Mann, das ist ja wie, sich die aufregendste Stereoanlage des Jahres zu kaufen und gleichzeitig aber alle CDs zu verschenken. Maurizio, warum tust du uns das an? »Und ich habe jetzt auch gar keine Zutaten mitgebracht.« Kochen ohne Zutaten? Sogar Eike Immel hatte im Urwald wenigstens Blätter, Bohnen und Hoden zu essen. Doch alles nicht so wild. Immerhin treffen wir uns in Gaudinos city of choice: King Stuttgart! Und zwar bei seinem Lieblingsitaliener Sante De Santis. Und hoppla, als der lautstark zu uns schreitet, fällt der Groschen: Sante De Santis war einer der populärsten Köche in dem Über-1000-Folgen-Dauerbrenner »Das Kochduell« auf VOX. Er ist flink an der Schwelle zur Hektik, wiegt mehrere hundert Kilo und raucht dabei. Auf eine Küche mit Gesundheitswahn müssen wir uns hier wohl nicht einlassen. Aber Sante besitzt ja immerhin die »Kochduell«-Skills, aus wenig Zutaten etwas Einzigartiges zu zaubern. Er scheucht seinen Tribünenplatz-Kumpel Gaudino und uns auch gleich in die dem Restaurant angeschlossene Kochschule und bricht mit seiner massiven Vehemenz Maurizios Phlegma, das sich eigentlich lieber bekochen lassen würde.

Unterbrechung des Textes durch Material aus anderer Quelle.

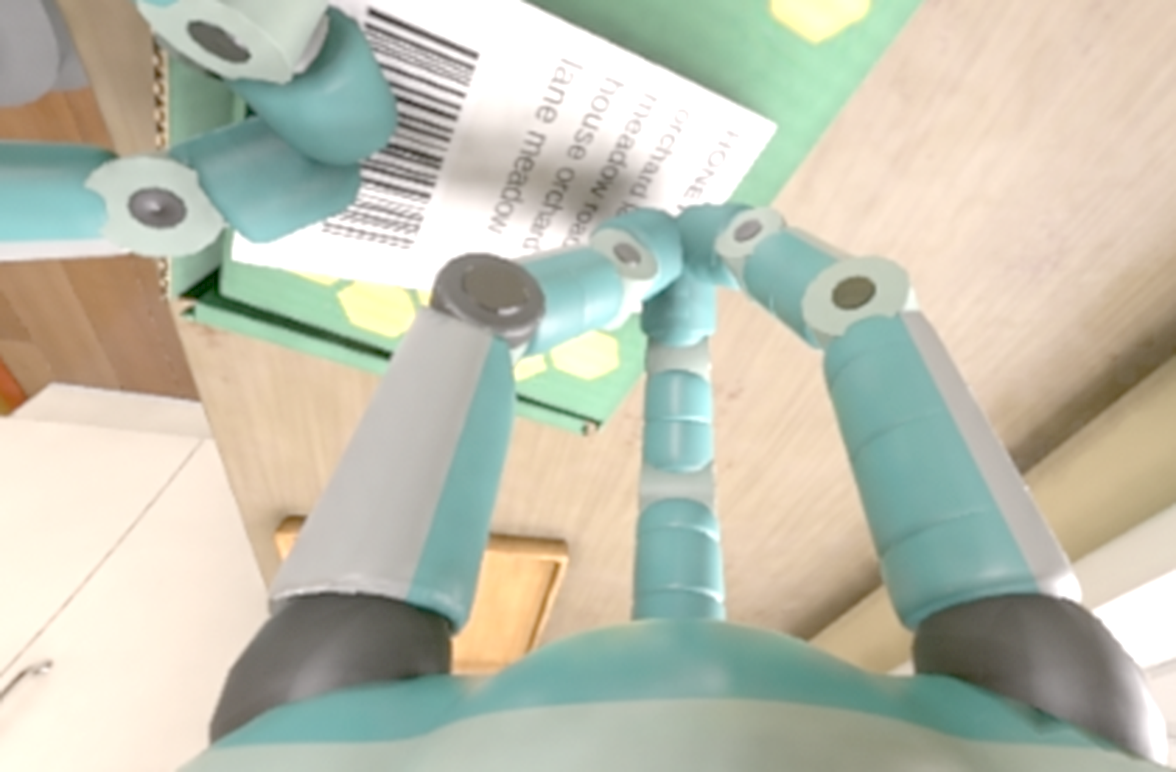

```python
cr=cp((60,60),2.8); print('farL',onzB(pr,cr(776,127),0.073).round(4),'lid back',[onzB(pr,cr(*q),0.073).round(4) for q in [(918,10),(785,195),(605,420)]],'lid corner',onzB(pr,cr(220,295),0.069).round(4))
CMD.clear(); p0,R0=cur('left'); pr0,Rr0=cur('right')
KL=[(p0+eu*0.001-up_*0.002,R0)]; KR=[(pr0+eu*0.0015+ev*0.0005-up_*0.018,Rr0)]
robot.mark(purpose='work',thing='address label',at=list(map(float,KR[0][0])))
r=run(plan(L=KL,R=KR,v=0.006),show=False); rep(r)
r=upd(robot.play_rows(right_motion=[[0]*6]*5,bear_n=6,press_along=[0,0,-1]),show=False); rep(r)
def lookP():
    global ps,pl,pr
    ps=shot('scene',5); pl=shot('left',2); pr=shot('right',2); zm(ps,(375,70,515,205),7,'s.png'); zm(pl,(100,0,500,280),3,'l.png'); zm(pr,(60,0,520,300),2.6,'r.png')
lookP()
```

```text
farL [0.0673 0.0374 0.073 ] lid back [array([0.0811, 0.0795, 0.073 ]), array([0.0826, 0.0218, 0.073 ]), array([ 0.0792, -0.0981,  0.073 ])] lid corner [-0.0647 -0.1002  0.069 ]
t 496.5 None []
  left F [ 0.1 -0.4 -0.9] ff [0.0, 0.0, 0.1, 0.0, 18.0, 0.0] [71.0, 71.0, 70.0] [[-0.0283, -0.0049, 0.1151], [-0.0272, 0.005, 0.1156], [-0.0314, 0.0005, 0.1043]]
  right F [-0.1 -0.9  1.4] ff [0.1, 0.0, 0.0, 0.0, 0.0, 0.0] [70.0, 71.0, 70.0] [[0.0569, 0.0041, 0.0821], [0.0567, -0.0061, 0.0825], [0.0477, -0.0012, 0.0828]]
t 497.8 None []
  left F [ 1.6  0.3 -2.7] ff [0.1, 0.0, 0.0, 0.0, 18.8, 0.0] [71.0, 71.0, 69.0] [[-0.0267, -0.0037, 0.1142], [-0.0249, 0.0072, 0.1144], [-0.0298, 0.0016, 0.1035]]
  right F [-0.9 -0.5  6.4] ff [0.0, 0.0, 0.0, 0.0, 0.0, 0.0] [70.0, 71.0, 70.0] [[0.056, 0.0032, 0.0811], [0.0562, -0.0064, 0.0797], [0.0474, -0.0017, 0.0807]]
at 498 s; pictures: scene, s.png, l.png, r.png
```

»Letzte Nacht haben wir gesungen mit der Frau Babbel und ihrem Mann«


»Nein! Du machst die Spaghetti selbst! Sollst du lernen!« poltert es in der Mischung aus Italo-Klischee, Drill-Instructor und Wahnsinn. »Haben Sie eigentlich wegen dieser Kochschule Ihr Fernsehkoch-Dasein aufgegeben?«, frage ich, um es sofort wieder zu bereuen. Denn Sante explodiert: »Stupido! Mache ich doch immer noch Fernsehen. Gestern war die ProSieben hier für ›Galileo‹ und habe ich ein Format auf TV Gusto.« Alles klar. Don't mess with Chefkoch. Weiß ja jeder. Und kommt vermutlich allein wegen dieser Performance gern. »Letzte Nacht haben wir gesungen mit der Frau Babbel und ihrem Mann«, gibt Sante weiter, während er Gaudino Himalaya-Salz in eine Schüssel schaufeln lässt. Wertig, oder? »Die Gäste wollen das. Aber unter uns, das macht keinen Unterschied. Das ist für Schwuchteln!«

Oder für Gaudino, der hier im Restaurant schon mit Horst Heldt oder Trappatoni saß und nun in eine Tomatensoße De Santis eingewiesen wird. Und dabei sogar sein weißes Hemd weiß behält. Gaudino war eben schon immer ein Techniker. Und arbeitet nach einem Exkurs ins Managergewerbe (bei Waldhof Mannheim) mittlerweile als Spielerberater. U. a. ist Gomez vom VFB sein Schützling. Gaudino erzählt davon, wie das Handy in diesem Job nie aus sein darf, da seine Jungs mitunter weder die Sprache sprechen noch eine Festanstellung bei Vereinen haben. Maurizio als Mutterschiff für Stars von morgen.

Wegen eines Stars von heute muss er sich dann aber mit seiner Partnerin auch schon verabschieden. Es geht nach München, dort feiert die SonyBMG für eine Freundin der beiden, für Andrea Berg, ein riesiges Fest. Tja, echte Veteranen hat man eben selten für sich allein. Und der hektische Sante ist auch schon weg? Na, schließen wir halt ab. Die Ungelenken, die hinten dicht machen, sind ja auch wichtig beim Fußball.